Dal Vangelo secondo Giovanni (3, 13-17) - Festa dell'Esaltazione della Santa Croce
Nessuno
è salito in cielo, se non colui che è disceso dal cielo: il Figlio dell'uomo. «E,
come Mosè innalzò il serpente nel deserto, così bisogna che il Figlio dell'uomo
sia innalzato, affinché chiunque crede in lui abbia vita eterna. Perché Dio ha
tanto amato il mondo, che ha dato il suo unigenito Figlio, affinché chiunque
crede in lui non perisca, ma abbia vita eterna. Infatti Dio non ha mandato
suo Figlio nel mondo per giudicare il mondo, ma perché il mondo sia salvato per
mezzo di lui.
COMMENTO
Momento culminante
di ogni premiazione di una competizione sportiva di livello mondiale è
l’innalzamento della bandiera del paese del vincitore con l’esecuzione
dell’inno nazionale.
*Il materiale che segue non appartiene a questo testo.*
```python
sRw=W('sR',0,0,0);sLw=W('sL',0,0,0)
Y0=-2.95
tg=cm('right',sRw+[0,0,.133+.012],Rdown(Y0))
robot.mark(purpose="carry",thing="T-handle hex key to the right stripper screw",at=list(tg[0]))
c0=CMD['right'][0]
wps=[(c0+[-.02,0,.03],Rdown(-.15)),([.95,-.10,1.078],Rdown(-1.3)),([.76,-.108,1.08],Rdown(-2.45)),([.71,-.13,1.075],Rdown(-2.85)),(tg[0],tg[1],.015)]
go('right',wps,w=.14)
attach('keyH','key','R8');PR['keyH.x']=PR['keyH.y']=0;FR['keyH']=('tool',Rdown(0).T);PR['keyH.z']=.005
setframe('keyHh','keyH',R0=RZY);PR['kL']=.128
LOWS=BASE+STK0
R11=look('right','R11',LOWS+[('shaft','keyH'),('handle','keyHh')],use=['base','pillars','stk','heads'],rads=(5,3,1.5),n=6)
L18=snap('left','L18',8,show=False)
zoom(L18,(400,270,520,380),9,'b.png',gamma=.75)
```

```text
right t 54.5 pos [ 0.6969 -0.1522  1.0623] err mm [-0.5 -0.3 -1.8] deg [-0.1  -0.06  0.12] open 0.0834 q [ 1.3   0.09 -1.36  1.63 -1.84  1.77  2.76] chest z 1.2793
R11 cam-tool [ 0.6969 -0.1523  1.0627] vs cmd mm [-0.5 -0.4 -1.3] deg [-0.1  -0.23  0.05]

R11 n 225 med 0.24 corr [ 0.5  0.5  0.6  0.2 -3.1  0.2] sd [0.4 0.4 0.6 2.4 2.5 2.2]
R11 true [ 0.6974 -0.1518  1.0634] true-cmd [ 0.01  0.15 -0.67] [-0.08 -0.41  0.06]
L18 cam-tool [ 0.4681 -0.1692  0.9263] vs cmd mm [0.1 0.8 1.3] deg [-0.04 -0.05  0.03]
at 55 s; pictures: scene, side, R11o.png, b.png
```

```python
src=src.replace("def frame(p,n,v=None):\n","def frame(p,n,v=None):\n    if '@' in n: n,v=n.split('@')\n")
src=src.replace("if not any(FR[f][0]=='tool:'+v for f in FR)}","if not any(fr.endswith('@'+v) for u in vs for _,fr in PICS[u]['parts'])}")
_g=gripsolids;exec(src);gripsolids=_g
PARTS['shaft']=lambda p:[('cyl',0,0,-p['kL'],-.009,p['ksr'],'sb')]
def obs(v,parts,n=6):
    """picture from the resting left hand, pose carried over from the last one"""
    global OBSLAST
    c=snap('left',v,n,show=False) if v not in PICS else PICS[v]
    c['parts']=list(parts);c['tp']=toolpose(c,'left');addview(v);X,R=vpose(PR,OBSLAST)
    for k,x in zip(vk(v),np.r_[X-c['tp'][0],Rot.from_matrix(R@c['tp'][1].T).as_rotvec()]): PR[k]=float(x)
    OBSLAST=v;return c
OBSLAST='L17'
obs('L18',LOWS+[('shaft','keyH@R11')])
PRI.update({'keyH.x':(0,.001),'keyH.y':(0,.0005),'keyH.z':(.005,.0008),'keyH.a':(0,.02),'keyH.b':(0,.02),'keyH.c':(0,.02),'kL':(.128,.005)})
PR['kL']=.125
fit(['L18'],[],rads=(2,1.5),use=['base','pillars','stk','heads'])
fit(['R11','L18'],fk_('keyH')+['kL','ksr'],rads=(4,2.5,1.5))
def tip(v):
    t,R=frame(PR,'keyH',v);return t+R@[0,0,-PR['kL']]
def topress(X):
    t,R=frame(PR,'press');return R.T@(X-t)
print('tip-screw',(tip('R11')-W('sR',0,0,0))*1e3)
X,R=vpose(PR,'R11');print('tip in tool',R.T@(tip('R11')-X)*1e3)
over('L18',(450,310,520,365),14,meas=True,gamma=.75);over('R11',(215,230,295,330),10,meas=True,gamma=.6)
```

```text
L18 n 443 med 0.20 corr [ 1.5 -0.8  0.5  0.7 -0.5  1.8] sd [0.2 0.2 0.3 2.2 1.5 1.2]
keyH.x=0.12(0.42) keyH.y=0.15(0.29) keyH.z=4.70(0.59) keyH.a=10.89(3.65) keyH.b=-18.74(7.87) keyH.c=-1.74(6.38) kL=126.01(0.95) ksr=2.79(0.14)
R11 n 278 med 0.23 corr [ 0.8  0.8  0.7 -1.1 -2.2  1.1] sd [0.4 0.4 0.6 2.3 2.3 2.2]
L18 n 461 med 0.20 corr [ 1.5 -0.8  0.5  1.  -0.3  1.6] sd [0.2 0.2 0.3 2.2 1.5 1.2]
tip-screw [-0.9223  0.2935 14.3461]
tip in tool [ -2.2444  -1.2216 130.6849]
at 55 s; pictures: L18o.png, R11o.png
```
In quella bandiera che sale sul pennone più alto non è
solo simboleggiata la vittoria di un atleta o di una squadra, ma vi si ritrova
il sano orgoglio e senso di appartenenza di un’intera collettività nazionale. Ciascun
connazionale del vincitore, pur non avendo fatto niente per vincere quella
medaglia, si sentirà felice di ascoltare il proprio inno nazionale e vedere, al
culmine della cerimonia, i colori del proprio paese innalzati al centro della
scena. Tutto ciò avviene secondo un certo senso di transfert emotivo e di auto-riconoscimento
in colui che nella nazionalità condivide una parte importante dei propri
sentimenti.
In questo
splendido colloquio notturno, Gesù annuncia a Nicodémo che “… come Mosè innalzò il serpente nel deserto, così bisogna che il
Figlio dell’uomo sia innalzato, affinché chiunque crede in lui abbia la vita
eterna”. Anche qui si parla di una vittoria, e direi di una vittoria più
decisiva, quanto meno più definitiva: quella dell’amore sull’odio, del perdono
sul rancore, del dono sull’auto-possesso. La vittoria della croce sulla morte.
La partecipazione
alla vittoria del Figlio di Dio è ben più di uno shock emotivo, è la partecipazione
reale ai suoi frutti, ai suoi benefici. Incredibile a dirsi ma è proprio così:
la vittoria sugli avversari, fondamentalmente sulla morte e sul suo
atleta-campione che è il peccato, è stata riportata da Gesù ma il premio è per
tutti quelli che credono in Lui.
Credere in lui non
potrà certo significare solamente guardare un crocifisso e contemplare la sua
morte. Nel contesto evangelico credere significa sempre anche coinvolgersi,
aderire con la propria vita alle sorti del Maestro, seguire le sue tracce,
prendere la propria croce e seguirlo, cioè vivere atti di accoglienza e di
misericordia, di semplice carità, di perdono verso l’offensore, di accettazione
delle avversità pur nella lotta: gesti questi, che da soli non potrebbero mai
valere ad aprirci le porte della vita eterna, ma che vissuti in comunione con
Cristo diventano segni della nostra fede che salva.
Il solo titolo di
merito di noi cristiani, la nostra bandiera, il nostro vanto è la croce di
Gesù, perché “Dio non ha mandato Figlio nel mondo per giudicare il mondo, ma
perché il mondo si salvi per mezzo di lui”.